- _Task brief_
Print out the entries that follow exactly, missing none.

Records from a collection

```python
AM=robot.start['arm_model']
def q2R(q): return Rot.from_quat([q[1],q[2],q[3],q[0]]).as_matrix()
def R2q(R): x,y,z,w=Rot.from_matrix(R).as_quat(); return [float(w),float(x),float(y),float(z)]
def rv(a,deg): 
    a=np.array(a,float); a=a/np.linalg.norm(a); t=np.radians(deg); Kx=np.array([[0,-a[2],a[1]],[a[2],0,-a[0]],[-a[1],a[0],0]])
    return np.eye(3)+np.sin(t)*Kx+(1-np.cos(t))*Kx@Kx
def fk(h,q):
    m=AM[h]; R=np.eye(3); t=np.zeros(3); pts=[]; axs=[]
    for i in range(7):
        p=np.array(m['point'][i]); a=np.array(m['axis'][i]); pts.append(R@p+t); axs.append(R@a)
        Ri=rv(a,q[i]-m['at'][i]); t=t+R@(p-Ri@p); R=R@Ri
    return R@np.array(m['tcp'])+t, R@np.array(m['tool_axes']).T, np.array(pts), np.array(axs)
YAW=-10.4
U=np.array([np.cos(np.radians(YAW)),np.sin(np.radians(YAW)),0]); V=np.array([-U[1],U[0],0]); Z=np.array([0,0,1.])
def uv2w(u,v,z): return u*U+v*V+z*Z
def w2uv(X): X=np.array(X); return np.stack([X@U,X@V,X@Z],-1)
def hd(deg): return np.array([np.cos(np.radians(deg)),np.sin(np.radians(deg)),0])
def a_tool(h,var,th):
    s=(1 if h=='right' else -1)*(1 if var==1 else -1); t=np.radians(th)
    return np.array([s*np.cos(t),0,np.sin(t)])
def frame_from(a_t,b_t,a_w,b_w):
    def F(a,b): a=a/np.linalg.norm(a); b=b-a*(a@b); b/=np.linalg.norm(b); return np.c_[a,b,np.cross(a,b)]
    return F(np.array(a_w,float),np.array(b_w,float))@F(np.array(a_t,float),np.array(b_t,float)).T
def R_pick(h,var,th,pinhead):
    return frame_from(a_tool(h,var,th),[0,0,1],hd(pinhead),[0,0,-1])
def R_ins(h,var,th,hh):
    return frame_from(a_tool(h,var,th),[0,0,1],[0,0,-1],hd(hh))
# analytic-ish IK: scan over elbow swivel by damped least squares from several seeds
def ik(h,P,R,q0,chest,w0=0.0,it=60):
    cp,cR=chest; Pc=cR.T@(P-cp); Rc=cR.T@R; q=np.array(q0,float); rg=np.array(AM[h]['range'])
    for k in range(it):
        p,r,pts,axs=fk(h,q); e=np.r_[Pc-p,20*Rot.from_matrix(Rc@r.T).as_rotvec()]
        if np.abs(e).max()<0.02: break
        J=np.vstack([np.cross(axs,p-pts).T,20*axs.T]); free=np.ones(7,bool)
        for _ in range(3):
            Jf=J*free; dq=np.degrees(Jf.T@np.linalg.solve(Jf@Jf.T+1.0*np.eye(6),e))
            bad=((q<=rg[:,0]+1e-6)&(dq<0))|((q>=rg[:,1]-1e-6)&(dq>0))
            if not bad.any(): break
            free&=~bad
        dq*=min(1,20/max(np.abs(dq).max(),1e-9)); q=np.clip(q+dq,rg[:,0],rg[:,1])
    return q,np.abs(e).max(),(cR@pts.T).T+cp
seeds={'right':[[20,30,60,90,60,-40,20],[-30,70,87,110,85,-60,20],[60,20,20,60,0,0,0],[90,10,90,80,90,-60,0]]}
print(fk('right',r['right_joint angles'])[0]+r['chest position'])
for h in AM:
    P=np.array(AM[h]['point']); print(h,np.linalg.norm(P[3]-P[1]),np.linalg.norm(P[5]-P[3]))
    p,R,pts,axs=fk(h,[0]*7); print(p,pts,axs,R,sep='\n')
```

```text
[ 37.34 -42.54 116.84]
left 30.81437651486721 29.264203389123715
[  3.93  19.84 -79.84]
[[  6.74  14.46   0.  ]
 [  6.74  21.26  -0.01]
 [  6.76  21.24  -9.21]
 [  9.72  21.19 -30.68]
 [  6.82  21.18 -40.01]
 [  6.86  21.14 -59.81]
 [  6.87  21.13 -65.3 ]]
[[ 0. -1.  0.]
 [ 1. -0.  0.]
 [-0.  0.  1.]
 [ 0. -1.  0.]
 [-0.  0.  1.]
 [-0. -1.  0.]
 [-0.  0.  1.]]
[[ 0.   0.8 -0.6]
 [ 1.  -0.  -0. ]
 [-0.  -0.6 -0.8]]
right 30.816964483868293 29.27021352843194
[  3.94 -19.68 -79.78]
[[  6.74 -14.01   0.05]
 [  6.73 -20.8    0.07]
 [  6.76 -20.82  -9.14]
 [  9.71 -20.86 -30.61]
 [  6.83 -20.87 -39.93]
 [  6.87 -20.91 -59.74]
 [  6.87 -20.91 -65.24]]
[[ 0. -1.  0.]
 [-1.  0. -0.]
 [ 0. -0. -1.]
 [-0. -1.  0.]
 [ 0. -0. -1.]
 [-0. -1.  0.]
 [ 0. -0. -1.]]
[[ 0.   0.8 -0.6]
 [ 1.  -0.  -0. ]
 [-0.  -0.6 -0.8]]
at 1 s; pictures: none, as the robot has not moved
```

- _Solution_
```python
AM=robot.start['arm_model']
def q2R(q): return Rot.from_quat([q[1],q[2],q[3],q[0]]).as_matrix()
def R2q(R): x,y,z,w=Rot.from_matrix(R).as_quat(); return [float(w),float(x),float(y),float(z)]
def rv(a,deg): 
    a=np.array(a,float); a=a/np.linalg.norm(a); t=np.radians(deg); Kx=np.array([[0,-a[2],a[1]],[a[2],0,-a[0]],[-a[1],a[0],0]])
    return np.eye(3)+np.sin(t)*Kx+(1-np.cos(t))*Kx@Kx
def fk(h,q):
    m=AM[h]; R=np.eye(3); t=np.zeros(3); pts=[]; axs=[]
    for i in range(7):
        p=np.array(m['point'][i]); a=np.array(m['axis'][i]); pts.append(R@p+t); axs.append(R@a)
        Ri=rv(a,q[i]-m['at'][i]); t=t+R@(p-Ri@p); R=R@Ri
    return R@np.array(m['tcp'])+t, R@np.array(m['tool_axes']).T, np.array(pts), np.array(axs)
YAW=-10.4
U=np.array([np.cos(np.radians(YAW)),np.sin(np.radians(YAW)),0]); V=np.array([-U[1],U[0],0]); Z=np.array([0,0,1.])
def uv2w(u,v,z): return u*U+v*V+z*Z
def w2uv(X): X=np.array(X); return np.stack([X@U,X@V,X@Z],-1)
def hd(deg): return np.array([np.cos(np.radians(deg)),np.sin(np.radians(deg)),0])
def a_tool(h,var,th):
    s=(1 if h=='right' else -1)*(1 if var==1 else -1); t=np.radians(th)
    return np.array([s*np.cos(t),0,np.sin(t)])
def frame_from(a_t,b_t,a_w,b_w):
    def F(a,b): a=a/np.linalg.norm(a); b=b-a*(a@b); b/=np.linalg.norm(b); return np.c_[a,b,np.cross(a,b)]
    return F(np.array(a_w,float),np.array(b_w,float))@F(np.array(a_t,float),np.array(b_t,float)).T
def R_pick(h,var,th,pinhead):
    return frame_from(a_tool(h,var,th),[0,0,1],hd(pinhead),[0,0,-1])
def R_ins(h,var,th,hh):
    return frame_from(a_tool(h,var,th),[0,0,1],[0,0,-1],hd(hh))
# analytic-ish IK: scan over elbow swivel by damped least squares from several seeds
def ik(h,P,R,q0,chest,w0=0.0,it=60):
    cp,cR=chest; Pc=cR.T@(P-cp); Rc=cR.T@R; q=np.array(q0,float); rg=np.array(AM[h]['range'])
    for k in range(it):
        p,r,pts,axs=fk(h,q); e=np.r_[Pc-p,20*Rot.from_matrix(Rc@r.T).as_rotvec()]
        if np.abs(e).max()<0.02: break
        J=np.vstack([np.cross(axs,p-pts).T,20*axs.T]); free=np.ones(7,bool)
        for _ in range(3):
            Jf=J*free; dq=np.degrees(Jf.T@np.linalg.solve(Jf@Jf.T+1.0*np.eye(6),e))
            bad=((q<=rg[:,0]+1e-6)&(dq<0))|((q>=rg[:,1]-1e-6)&(dq>0))
            if not bad.any(): break
            free&=~bad
        dq*=min(1,20/max(np.abs(dq).max(),1e-9)); q=np.clip(q+dq,rg[:,0],rg[:,1])
    return q,np.abs(e).max(),(cR@pts.T).T+cp
seeds={'right':[[20,30,60,90,60,-40,20],[-30,70,87,110,85,-60,20],[60,20,20,60,0,0,0],[90,10,90,80,90,-60,0]]}
print(fk('right',r['right_joint angles'])[0]+r['chest position'])
for h in AM:
    P=np.array(AM[h]['point']); print(h,np.linalg.norm(P[3]-P[1]),np.linalg.norm(P[5]-P[3]))
    p,R,pts,axs=fk(h,[0]*7); print(p,pts,axs,R,sep='\n')
```

```text
[ 37.34 -42.54 116.84]
left 30.81437651486721 29.264203389123715
[  3.93  19.84 -79.84]
[[  6.74  14.46   0.  ]
 [  6.74  21.26  -0.01]
 [  6.76  21.24  -9.21]
 [  9.72  21.19 -30.68]
 [  6.82  21.18 -40.01]
 [  6.86  21.14 -59.81]
 [  6.87  21.13 -65.3 ]]
[[ 0. -1.  0.]
 [ 1. -0.  0.]
 [-0.  0.  1.]
 [ 0. -1.  0.]
 [-0.  0.  1.]
 [-0. -1.  0.]
 [-0.  0.  1.]]
[[ 0.   0.8 -0.6]
 [ 1.  -0.  -0. ]
 [-0.  -0.6 -0.8]]
right 30.816964483868293 29.27021352843194
[  3.94 -19.68 -79.78]
[[  6.74 -14.01   0.05]
 [  6.73 -20.8    0.07]
 [  6.76 -20.82  -9.14]
 [  9.71 -20.86 -30.61]
 [  6.83 -20.87 -39.93]
 [  6.87 -20.91 -59.74]
 [  6.87 -20.91 -65.24]]
[[ 0. -1.  0.]
 [-1.  0. -0.]
 [ 0. -0. -1.]
 [-0. -1.  0.]
 [ 0. -0. -1.]
 [-0. -1.  0.]
 [ 0. -0. -1.]]
[[ 0.   0.8 -0.6]
 [ 1.  -0.  -0. ]
 [-0.  -0.6 -0.8]]
at 1 s; pictures: none, as the robot has not moved
```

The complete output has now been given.